The specific operational process of the data relay method in the present disclosure can be the same as or similar to the related parts of the embodiments of the edge computing device 200 described by referring to FIGS. 1-8, which will not be elaborated here.

The edge computing device, method, and IoT system disclosed herein may offer one or more of the following advantages:

The edge computing device employs two dual-port block memories and is designed to have one state machine each in the instruction distribution module and the data collection module, respectively, to enable simultaneous transmission of uplink and downlink data.

Two memories are used as the data exchange medium between the processing unit and the programmable logic unit. The processing unit is connected to the cloud through the IoT control unit. In this way, users can access, analyze, and control a large number of field devices through the cloud.

The edge computing device allows multiple field devices to connect to cloud services and collect state information from all field devices. In addition, user instructions from the cloud or any other cloud-connected devices can be sent to specific field devices to realize interaction between users and multiple field devices.

The design of the state machine allows the processing unit and the programmable logic unit to alternately access the memory under the control of the time base signal. The time base signal can be configured by the user so that the state data from the edge device and the user instructions from the cloud can be transmitted at configured update rates.

The edge computing device can preprocess the data collected from field devices. The edge computing device includes both a serial computing structure, i.e., the processing unit, and a parallel computing structure, i.e., the programmable logic unit. The processing unit is dedicated to serial computations, such as multiplication and accumulation; the programmable logic unit is dedicated to parallel computations, such as pipeline computations. This allows for the rational allocation and utilization of computing resources to achieve optimal computation based on different needs.

It should be noted that not all modules in the structural diagrams of the above devices are necessary, and certain modules can be omitted based on actual needs. The execution order of the operations is not fixed and can be adjusted as needed. The system structures described in the above embodiments can be physical structures or logical structures. That is, some modules may be implemented by the same physical entity, or some modules may be implemented by multiple physical entities, or they may be jointly implemented by certain components in multiple independent devices.

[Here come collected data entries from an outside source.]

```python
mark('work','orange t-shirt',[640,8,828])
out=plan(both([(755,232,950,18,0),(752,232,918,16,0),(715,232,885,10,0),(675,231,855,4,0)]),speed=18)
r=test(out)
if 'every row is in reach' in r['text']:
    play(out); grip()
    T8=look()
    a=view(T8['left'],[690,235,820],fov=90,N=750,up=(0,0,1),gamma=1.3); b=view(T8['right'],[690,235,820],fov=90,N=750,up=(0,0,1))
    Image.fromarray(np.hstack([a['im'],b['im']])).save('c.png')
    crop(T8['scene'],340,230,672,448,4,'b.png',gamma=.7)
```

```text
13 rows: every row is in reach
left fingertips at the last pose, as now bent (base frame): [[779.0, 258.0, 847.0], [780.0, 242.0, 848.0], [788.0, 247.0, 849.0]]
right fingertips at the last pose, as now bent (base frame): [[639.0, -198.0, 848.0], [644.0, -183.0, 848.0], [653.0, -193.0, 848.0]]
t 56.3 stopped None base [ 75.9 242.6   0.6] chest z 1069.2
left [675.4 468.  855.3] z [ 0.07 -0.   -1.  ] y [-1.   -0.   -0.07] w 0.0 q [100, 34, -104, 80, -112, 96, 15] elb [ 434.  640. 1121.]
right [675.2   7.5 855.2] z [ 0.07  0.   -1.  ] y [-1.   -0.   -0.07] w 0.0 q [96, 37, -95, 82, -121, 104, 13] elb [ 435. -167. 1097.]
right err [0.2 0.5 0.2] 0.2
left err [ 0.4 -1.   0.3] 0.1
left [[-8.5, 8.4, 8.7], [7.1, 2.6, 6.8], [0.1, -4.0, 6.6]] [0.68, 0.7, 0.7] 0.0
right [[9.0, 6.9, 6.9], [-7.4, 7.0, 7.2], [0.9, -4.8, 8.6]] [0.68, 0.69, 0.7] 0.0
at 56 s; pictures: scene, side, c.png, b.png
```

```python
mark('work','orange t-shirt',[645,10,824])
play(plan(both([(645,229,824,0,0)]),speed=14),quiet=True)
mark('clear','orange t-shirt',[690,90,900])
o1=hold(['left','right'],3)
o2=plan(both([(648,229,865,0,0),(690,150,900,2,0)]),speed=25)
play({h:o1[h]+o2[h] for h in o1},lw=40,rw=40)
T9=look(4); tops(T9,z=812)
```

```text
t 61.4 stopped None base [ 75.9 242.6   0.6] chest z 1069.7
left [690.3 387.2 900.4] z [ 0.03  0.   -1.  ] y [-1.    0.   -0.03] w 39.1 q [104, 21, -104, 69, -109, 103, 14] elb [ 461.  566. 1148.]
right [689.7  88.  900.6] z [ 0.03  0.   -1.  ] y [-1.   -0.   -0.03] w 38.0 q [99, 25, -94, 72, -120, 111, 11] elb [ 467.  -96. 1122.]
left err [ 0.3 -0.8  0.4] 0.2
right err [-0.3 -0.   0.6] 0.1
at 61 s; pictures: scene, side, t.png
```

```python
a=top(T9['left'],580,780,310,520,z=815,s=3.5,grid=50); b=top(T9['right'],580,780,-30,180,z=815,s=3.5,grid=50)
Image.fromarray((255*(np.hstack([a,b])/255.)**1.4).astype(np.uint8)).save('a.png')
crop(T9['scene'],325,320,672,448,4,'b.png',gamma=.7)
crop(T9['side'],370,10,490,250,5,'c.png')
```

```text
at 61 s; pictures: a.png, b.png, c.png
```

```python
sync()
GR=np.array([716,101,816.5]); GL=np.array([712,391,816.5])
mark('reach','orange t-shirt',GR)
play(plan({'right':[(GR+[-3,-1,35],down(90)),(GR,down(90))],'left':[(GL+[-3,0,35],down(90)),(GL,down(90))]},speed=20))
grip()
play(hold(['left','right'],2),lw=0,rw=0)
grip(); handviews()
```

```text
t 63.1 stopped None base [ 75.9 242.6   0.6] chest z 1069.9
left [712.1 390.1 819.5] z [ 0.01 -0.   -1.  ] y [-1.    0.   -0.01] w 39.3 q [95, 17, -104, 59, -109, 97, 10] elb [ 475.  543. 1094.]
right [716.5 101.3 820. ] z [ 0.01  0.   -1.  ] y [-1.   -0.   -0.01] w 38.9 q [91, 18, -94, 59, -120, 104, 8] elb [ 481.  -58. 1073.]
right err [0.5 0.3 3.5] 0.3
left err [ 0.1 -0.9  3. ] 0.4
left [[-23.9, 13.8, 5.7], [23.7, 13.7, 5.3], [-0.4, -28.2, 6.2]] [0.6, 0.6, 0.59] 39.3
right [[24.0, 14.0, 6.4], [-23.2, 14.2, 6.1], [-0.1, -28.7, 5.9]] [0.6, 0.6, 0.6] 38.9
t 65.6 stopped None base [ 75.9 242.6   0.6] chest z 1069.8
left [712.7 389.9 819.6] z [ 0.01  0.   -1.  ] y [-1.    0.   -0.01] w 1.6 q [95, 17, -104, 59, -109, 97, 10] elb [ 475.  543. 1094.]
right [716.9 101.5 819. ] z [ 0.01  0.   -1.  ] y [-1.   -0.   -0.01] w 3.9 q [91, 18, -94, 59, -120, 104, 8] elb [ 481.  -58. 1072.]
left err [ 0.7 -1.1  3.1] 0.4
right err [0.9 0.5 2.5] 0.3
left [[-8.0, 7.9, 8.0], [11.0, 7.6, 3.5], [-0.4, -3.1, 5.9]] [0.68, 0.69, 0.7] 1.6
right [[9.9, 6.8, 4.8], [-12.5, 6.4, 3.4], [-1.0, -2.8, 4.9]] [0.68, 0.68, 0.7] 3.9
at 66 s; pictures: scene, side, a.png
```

In the above embodiments, hardware modules can be implemented mechanically or electrically. For example, a hardware module may include permanently dedicated circuits or logic (such as dedicated processors, FPGAs, or ASICs) to perform corresponding operations. Hardware modules may also include programmable logic or circuits (such as general-purpose processors or other programmable processors) that can be temporarily configured by software to perform corresponding operations. The specific implementation method (mechanical means, permanently dedicated circuits, or temporarily configured circuits) can be determined based on considerations of costs and time.

The teachings herein have been presented and described in detail above through the accompanying drawings and preferred embodiments; however, the present disclosure is not limited to these disclosed embodiments. Based on the above embodiments, those skilled in the art will understand that it is possible to combine the code review methods of the different embodiments described to obtain more embodiments, which shall also fall within the scope of protection of the present disclosure.